By Staff Reports
(DGIwire) – Cordless drills come in handy for almost every DIY and home improvement project, but users ought to know beforehand how to maximize their effectiveness. After all, to properly use a drill takes more than just fitting the bit and pulling the trigger. Here are four aspects of cordless drill operation to keep in mind:
- Forward/reverse control: This is a sliding switch that indicates and changes the direction the power drill is driving depending on which way it is pressed, according to Popular Mechanics (PM). There should be corresponding arrows on each side of the switch to help indicate direction. Setting the switch in the center position will lock the tool.
- Speed setting: Most electric drills have two or three speeds, PM Low speed/high torque is best for driving screws; medium speed/torque can be used for drilling or driving; high speed is ideal for drilling or driving fasteners. Don’t adjust the speed switch unless the tool is at a complete stop.
- Clutch adjustment: The clutch setting features a numbered dial used to set the clutch to deliver a torque range. The higher the number, PM reports, the higher the torque and the larger the fastener that can be driven. Adjust the clutch to find the sweet spot that will drive the screw to the desired depth.
- Charge indicator: Many cordless drills will have an indicator light showing how much of a charge the battery has left, notes PM. Often when a battery dies, they simply stop working with no slowdown or notice; these indicators make sure there are no surprises.
“Even with a charge indicator light, it is still a hassle to reach for a cordless drill when an urgent need pops up, only to find that it needs to be charged up for hours first,” says Stephen Voller, CEO and founder of ZapGo Ltd. “It would be much more convenient if the recharge took only a few minutes—but that’s impossible with standard Lithium-ion batteries.”
ZapGo’s Carbon-Ion™ cell (Zap&Go) is being developed as the first Carbon-Ion cell that combines the fast-charging characteristics of a supercapacitor and—within a few years—is anticipated to match the energy density of Li-ion batteries, while also being safe and recyclable. Unlike Li-ion, which works by an electrochemical reaction, Zap&Go involves storing electrons with no electrochemical reaction. This means there is nothing to get used up, so Zap&Go cells can last through many more charge and discharge cycles than Li-ion.

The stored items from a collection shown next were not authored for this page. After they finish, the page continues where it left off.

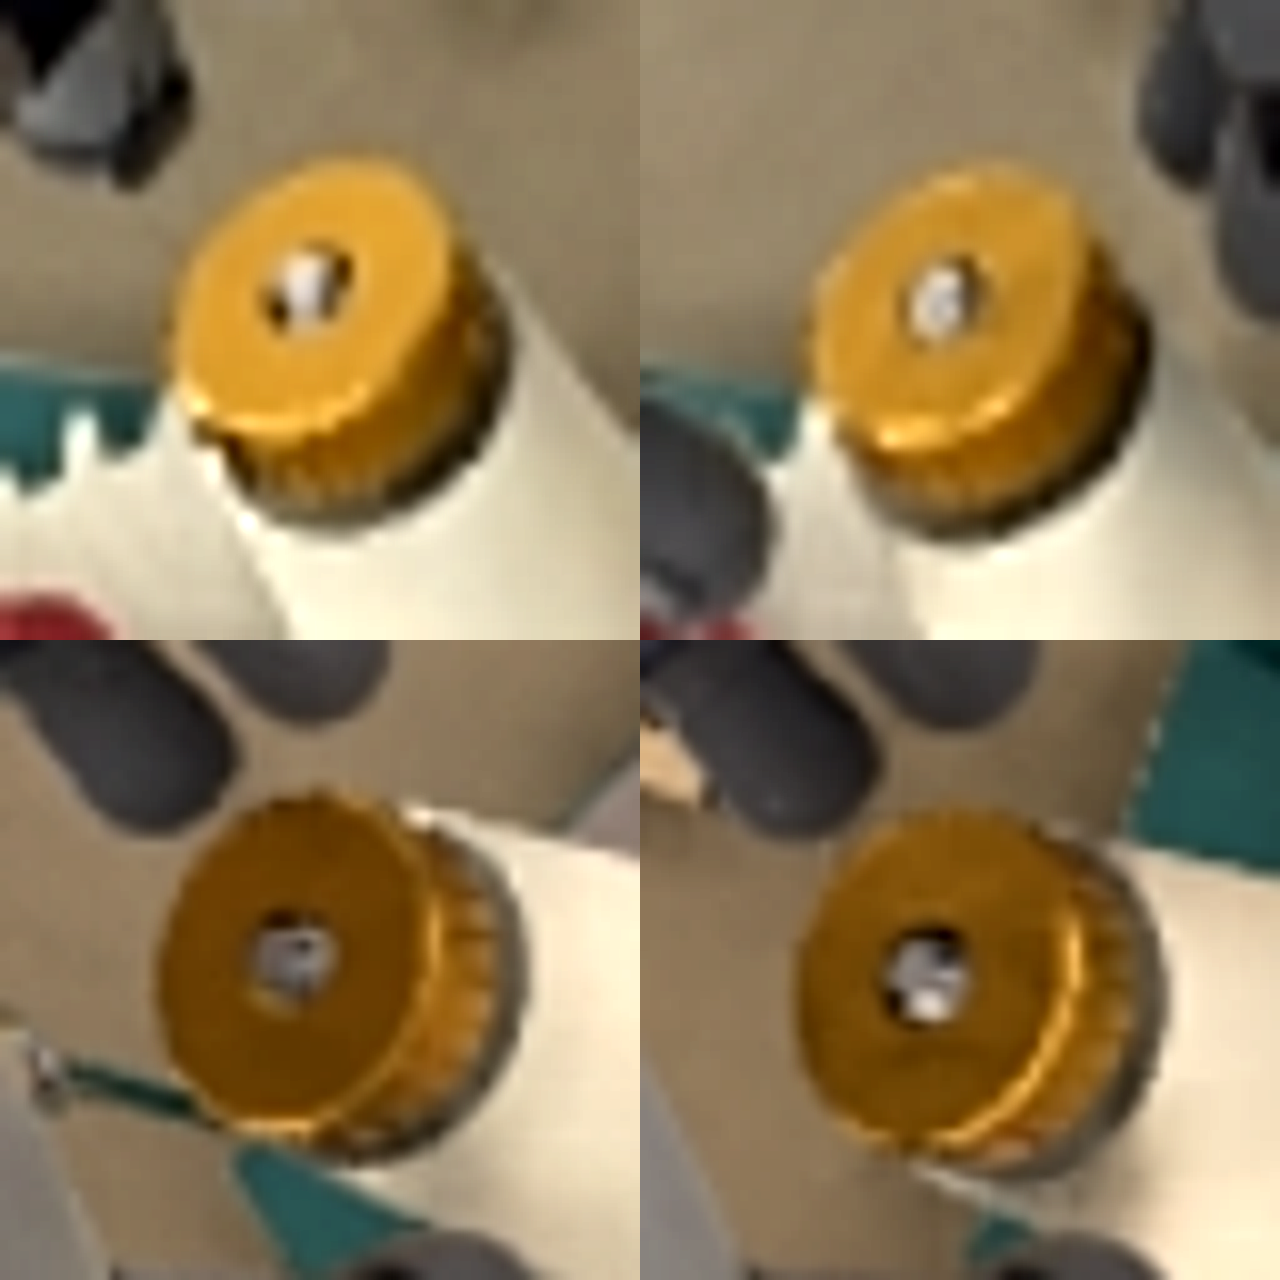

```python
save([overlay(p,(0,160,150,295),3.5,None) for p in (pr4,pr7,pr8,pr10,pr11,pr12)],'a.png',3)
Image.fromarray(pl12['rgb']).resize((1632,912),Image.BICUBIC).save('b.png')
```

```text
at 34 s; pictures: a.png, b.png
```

ZapGo’s platform technology will first be incorporated into commercialized products such as cordless power tools, robotic cleaners and electric bikes during late 2017. According to R&D Magazine, at CES 2017 in Las Vegas, the company exhibited a range of functioning products—including an 18-volt power drill—where the recharge time had been reduced from hours to less than five minutes.
“At some point in the future, DIYers will be able to focus on putting that drill to use without fretting about how long it will take to charge up,” adds Voller.